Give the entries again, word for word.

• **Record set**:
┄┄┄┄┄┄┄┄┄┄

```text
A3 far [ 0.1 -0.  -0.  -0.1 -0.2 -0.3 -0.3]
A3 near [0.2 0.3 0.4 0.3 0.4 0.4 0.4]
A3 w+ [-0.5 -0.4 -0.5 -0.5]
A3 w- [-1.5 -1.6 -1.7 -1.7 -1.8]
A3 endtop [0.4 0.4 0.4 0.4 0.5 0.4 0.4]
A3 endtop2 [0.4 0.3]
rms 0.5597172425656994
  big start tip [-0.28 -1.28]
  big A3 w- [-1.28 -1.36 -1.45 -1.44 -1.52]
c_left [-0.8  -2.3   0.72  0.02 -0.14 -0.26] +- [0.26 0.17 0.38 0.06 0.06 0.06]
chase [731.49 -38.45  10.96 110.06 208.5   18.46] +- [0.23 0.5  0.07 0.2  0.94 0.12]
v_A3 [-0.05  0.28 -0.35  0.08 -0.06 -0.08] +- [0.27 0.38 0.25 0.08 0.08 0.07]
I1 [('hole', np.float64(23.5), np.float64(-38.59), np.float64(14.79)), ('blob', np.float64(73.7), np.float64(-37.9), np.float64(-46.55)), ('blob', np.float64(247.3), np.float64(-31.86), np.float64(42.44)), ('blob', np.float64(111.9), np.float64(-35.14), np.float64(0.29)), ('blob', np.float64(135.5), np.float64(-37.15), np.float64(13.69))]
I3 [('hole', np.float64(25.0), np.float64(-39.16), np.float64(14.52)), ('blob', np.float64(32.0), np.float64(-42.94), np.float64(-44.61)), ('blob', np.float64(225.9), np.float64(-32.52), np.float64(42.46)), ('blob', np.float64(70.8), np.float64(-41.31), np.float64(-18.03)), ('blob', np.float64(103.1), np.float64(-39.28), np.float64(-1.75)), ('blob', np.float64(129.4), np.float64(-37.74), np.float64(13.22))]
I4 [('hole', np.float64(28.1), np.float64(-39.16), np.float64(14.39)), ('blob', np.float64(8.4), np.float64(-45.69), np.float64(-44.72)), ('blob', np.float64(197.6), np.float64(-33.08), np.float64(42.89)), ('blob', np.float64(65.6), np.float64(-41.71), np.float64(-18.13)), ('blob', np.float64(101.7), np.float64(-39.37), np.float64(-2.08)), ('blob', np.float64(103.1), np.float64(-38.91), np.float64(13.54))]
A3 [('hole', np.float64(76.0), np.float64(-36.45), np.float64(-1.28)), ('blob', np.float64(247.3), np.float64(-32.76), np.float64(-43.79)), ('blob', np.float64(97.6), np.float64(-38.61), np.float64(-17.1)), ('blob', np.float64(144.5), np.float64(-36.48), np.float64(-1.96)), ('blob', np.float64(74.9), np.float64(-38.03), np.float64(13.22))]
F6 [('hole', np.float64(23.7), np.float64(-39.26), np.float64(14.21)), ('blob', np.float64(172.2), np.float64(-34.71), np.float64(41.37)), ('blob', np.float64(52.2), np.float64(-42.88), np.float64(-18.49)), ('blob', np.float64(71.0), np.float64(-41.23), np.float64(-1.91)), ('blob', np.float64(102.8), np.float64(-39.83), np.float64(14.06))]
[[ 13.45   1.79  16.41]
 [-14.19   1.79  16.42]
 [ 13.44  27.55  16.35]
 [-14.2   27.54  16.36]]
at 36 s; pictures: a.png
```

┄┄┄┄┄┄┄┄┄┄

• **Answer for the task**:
```text
A3 far [ 0.1 -0.  -0.  -0.1 -0.2 -0.3 -0.3]
A3 near [0.2 0.3 0.4 0.3 0.4 0.4 0.4]
A3 w+ [-0.5 -0.4 -0.5 -0.5]
A3 w- [-1.5 -1.6 -1.7 -1.7 -1.8]
A3 endtop [0.4 0.4 0.4 0.4 0.5 0.4 0.4]
A3 endtop2 [0.4 0.3]
rms 0.5597172425656994
  big start tip [-0.28 -1.28]
  big A3 w- [-1.28 -1.36 -1.45 -1.44 -1.52]
c_left [-0.8  -2.3   0.72  0.02 -0.14 -0.26] +- [0.26 0.17 0.38 0.06 0.06 0.06]
chase [731.49 -38.45  10.96 110.06 208.5   18.46] +- [0.23 0.5  0.07 0.2  0.94 0.12]
v_A3 [-0.05  0.28 -0.35  0.08 -0.06 -0.08] +- [0.27 0.38 0.25 0.08 0.08 0.07]
I1 [('hole', np.float64(23.5), np.float64(-38.59), np.float64(14.79)), ('blob', np.float64(73.7), np.float64(-37.9), np.float64(-46.55)), ('blob', np.float64(247.3), np.float64(-31.86), np.float64(42.44)), ('blob', np.float64(111.9), np.float64(-35.14), np.float64(0.29)), ('blob', np.float64(135.5), np.float64(-37.15), np.float64(13.69))]
I3 [('hole', np.float64(25.0), np.float64(-39.16), np.float64(14.52)), ('blob', np.float64(32.0), np.float64(-42.94), np.float64(-44.61)), ('blob', np.float64(225.9), np.float64(-32.52), np.float64(42.46)), ('blob', np.float64(70.8), np.float64(-41.31), np.float64(-18.03)), ('blob', np.float64(103.1), np.float64(-39.28), np.float64(-1.75)), ('blob', np.float64(129.4), np.float64(-37.74), np.float64(13.22))]
I4 [('hole', np.float64(28.1), np.float64(-39.16), np.float64(14.39)), ('blob', np.float64(8.4), np.float64(-45.69), np.float64(-44.72)), ('blob', np.float64(197.6), np.float64(-33.08), np.float64(42.89)), ('blob', np.float64(65.6), np.float64(-41.71), np.float64(-18.13)), ('blob', np.float64(101.7), np.float64(-39.37), np.float64(-2.08)), ('blob', np.float64(103.1), np.float64(-38.91), np.float64(13.54))]
A3 [('hole', np.float64(76.0), np.float64(-36.45), np.float64(-1.28)), ('blob', np.float64(247.3), np.float64(-32.76), np.float64(-43.79)), ('blob', np.float64(97.6), np.float64(-38.61), np.float64(-17.1)), ('blob', np.float64(144.5), np.float64(-36.48), np.float64(-1.96)), ('blob', np.float64(74.9), np.float64(-38.03), np.float64(13.22))]
F6 [('hole', np.float64(23.7), np.float64(-39.26), np.float64(14.21)), ('blob', np.float64(172.2), np.float64(-34.71), np.float64(41.37)), ('blob', np.float64(52.2), np.float64(-42.88), np.float64(-18.49)), ('blob', np.float64(71.0), np.float64(-41.23), np.float64(-1.91)), ('blob', np.float64(102.8), np.float64(-39.83), np.float64(14.06))]
[[ 13.45   1.79  16.41]
 [-14.19   1.79  16.42]
 [ 13.44  27.55  16.35]
 [-14.2   27.54  16.36]]
at 36 s; pictures: a.png
```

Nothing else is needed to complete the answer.